Scotland politics

Kenny MacAskill denies Megrahi Lockerbie release deal

Scottish Justice Secretary Kenny MacAskill has denied claims he or the SNP government were involved in a deal over the Lockerbie bomber's release.

A new book claimed ministers urged Abdelbasset al-Megrahi to drop his appeal against conviction in exchange for compassionate release.

But Mr MacAskill told the Scottish Parliament: "These claims are wrong".

Megrahi, who is terminally ill with cancer, was released from prison in Scotland in 2009 by Mr MacAskill.

Labour, the Tories and Lib Dems said there were still unanswered questions on the case, including a decision by the justice secretary to visit Megrahi in prison and details of the medical advice given to the government on the convicted bomber's health before his release.

The Libyan is the only person convicted of the bombing of Pan Am flight 103 in December 1988.

Shortly before being freed, the Libyan dropped his second appeal against conviction.

Mr MacAskill also told MSPs he had again written to UK Justice Secretary Kenneth Clarke for assistance in overcoming data protection laws to aid publication of a secret report into an appeal against the conviction.

And, on the issue of any future appeal, Mr MacAskill said it was not an issue for him, but added: "That is a matter I would be entirely comfortable with."
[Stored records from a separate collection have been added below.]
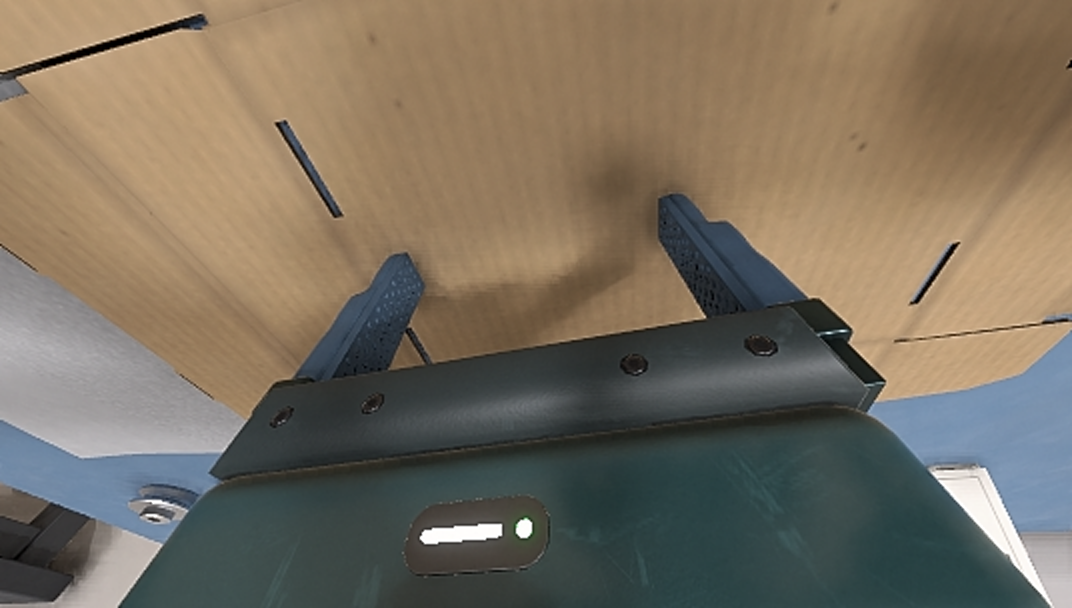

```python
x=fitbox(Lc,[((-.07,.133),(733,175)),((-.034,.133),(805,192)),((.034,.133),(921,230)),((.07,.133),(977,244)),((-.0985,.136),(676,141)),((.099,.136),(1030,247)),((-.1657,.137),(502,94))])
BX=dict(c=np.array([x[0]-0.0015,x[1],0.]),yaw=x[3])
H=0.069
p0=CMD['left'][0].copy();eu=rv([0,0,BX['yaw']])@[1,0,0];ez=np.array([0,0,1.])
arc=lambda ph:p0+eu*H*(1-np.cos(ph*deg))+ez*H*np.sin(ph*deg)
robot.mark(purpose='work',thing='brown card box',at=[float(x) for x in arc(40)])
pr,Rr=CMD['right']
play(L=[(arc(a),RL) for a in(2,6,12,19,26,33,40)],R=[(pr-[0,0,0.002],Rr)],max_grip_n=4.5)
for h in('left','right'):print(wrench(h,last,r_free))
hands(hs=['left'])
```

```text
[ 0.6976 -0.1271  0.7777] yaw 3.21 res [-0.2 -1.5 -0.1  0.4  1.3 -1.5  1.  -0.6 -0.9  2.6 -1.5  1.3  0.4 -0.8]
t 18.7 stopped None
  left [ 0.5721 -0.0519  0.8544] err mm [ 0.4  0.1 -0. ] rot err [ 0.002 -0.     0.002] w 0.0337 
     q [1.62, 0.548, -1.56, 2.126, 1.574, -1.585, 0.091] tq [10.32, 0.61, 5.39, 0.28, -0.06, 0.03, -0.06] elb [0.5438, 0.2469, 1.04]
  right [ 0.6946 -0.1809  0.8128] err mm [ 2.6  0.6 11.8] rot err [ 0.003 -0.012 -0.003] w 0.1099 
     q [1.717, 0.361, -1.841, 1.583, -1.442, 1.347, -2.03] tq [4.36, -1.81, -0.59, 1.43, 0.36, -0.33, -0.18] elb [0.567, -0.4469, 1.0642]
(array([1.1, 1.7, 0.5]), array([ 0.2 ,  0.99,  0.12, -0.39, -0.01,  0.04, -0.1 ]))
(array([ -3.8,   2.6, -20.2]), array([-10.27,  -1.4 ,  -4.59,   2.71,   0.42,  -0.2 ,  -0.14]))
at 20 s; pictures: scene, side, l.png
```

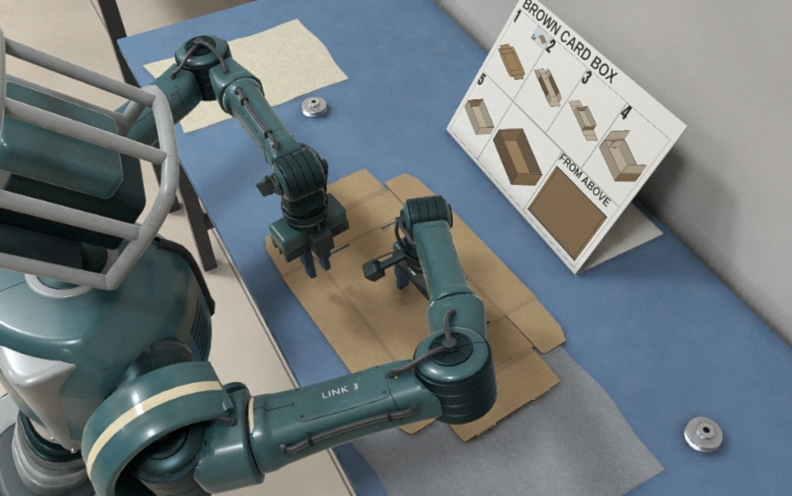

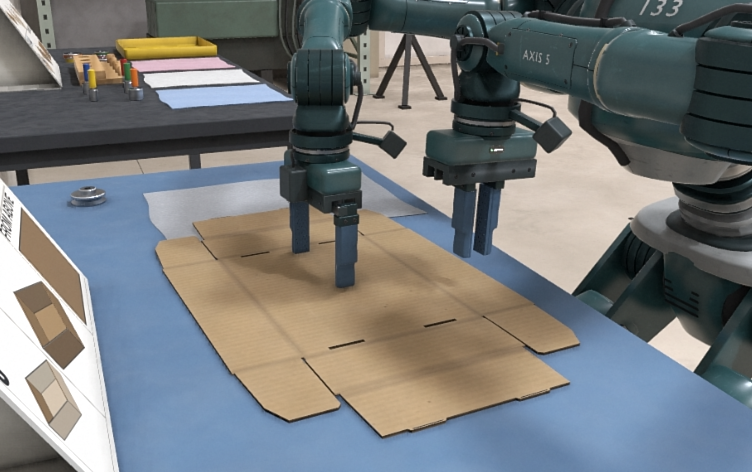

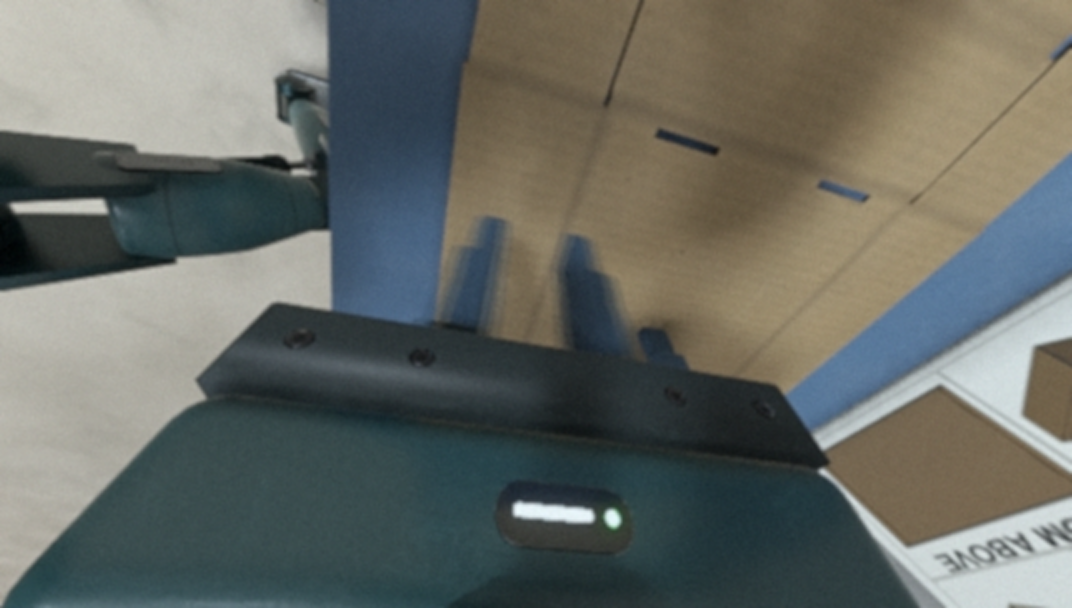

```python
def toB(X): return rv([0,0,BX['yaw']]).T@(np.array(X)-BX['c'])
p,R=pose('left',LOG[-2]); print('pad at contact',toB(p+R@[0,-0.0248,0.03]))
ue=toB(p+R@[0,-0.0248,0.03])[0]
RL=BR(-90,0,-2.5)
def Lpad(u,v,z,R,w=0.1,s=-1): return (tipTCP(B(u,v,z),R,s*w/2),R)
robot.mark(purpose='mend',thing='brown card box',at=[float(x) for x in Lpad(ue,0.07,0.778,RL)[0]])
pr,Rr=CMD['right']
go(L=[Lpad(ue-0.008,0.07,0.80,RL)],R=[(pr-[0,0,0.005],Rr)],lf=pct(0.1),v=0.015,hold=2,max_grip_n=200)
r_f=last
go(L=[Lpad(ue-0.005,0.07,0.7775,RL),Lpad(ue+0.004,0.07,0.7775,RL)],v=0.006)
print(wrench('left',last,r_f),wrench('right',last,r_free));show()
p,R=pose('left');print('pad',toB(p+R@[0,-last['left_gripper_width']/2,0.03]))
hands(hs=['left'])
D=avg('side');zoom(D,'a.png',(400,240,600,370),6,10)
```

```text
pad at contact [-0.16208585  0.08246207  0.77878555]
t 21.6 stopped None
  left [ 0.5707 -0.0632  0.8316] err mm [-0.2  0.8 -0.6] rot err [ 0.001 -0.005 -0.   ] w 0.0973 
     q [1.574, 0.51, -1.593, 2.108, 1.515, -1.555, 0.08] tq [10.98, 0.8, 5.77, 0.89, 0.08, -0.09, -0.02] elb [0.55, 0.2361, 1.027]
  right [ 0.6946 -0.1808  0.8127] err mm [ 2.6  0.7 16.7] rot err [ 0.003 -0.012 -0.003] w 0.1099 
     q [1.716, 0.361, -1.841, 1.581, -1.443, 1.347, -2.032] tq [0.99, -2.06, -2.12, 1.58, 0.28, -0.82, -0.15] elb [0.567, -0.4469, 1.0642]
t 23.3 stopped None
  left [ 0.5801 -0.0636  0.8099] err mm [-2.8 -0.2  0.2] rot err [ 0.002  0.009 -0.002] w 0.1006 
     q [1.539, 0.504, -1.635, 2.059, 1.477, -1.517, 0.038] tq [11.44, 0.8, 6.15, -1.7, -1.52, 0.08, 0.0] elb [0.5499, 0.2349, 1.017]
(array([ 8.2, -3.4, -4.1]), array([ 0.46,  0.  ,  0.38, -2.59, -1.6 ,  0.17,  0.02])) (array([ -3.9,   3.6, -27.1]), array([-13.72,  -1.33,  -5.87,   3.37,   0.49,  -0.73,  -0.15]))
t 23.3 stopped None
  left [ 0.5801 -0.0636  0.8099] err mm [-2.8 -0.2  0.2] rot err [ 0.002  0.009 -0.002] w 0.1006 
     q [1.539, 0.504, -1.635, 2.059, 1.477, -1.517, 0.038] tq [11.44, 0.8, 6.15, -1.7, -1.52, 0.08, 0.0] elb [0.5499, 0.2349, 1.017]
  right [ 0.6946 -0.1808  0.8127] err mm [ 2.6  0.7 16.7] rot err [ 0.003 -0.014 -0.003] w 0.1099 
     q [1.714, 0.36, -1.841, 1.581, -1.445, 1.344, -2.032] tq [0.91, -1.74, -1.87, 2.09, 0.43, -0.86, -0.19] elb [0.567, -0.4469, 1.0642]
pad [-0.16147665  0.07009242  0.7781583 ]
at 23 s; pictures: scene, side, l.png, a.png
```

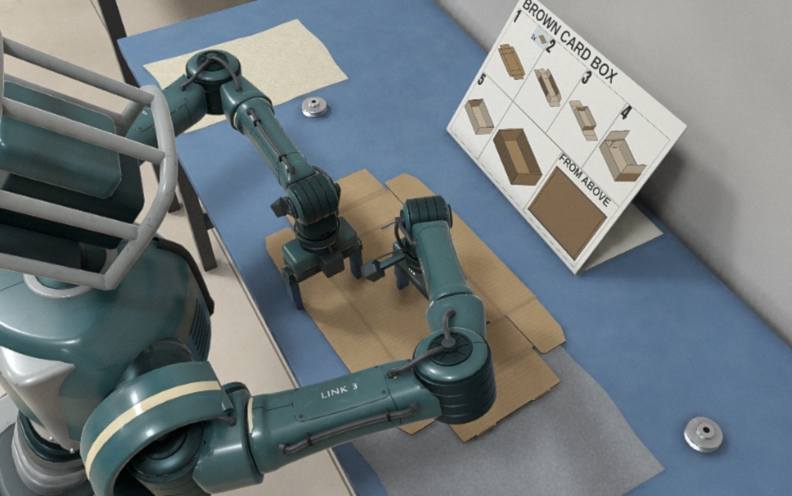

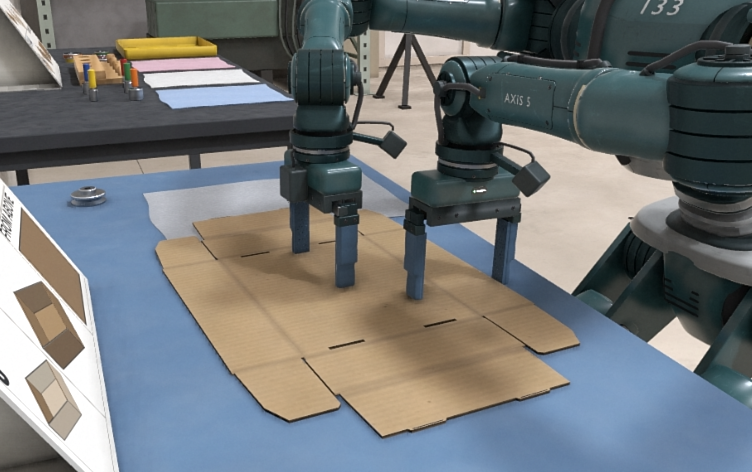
The claim of a possible deal was made in the newly-published biography, "Megrahi: You Are My Jury", by writer, researcher and TV producer John Ashton - a former member of Megrahi's legal team.

In the book, Megrahi claimed he was told it would be easier for him to get early release from prison if he dropped the appeal.

Image caption The Scottish government has categorically denied any involvement in Megrahi dropping his appeal

He said he was told the suggestion came in a private meeting between a Libyan official, Abdulati al-Obedi, and Mr MacAskill.

The justice secretary said the decision to drop the appeal was one for Megrahi and his legal team.

He said: "Minutes of meetings relating to Mr Megrahi were made at the time and have, except where permission was not given by other governments, been published.

"A minute of my meeting with Libyan representatives is one of them. Unlike the claims of recent days, these minutes are not hearsay, but an accurate record made at the time.

"This minute has been in the public domain since September 2009. It is quite clear and refutes the assertions made."

Mr MacAskill said Scottish government officials were present at his meeting with Mr Obeidi, adding: "At no time did I or any other member of the Scottish government suggest to Mr Obeidi, to anyone connected with the Libyan government, or indeed to Mr Megrahi himself, that abandoning his appeal against conviction would in any way aid or affect his application for compassionate release."

Mr MacAskill's appeal to the UK government came as the Scottish government continued moves to see publication of a report previously sent to the appeal court on the case by the Scottish Criminal Cases Review Commission (SCCRC), which investigates possible miscarriages of justice.

It has never been released, because Megrahi's appeal was dropped, and SNP ministers have asked the Westminster government for an exemption in UK data protection laws under plans to see it put into the public domain.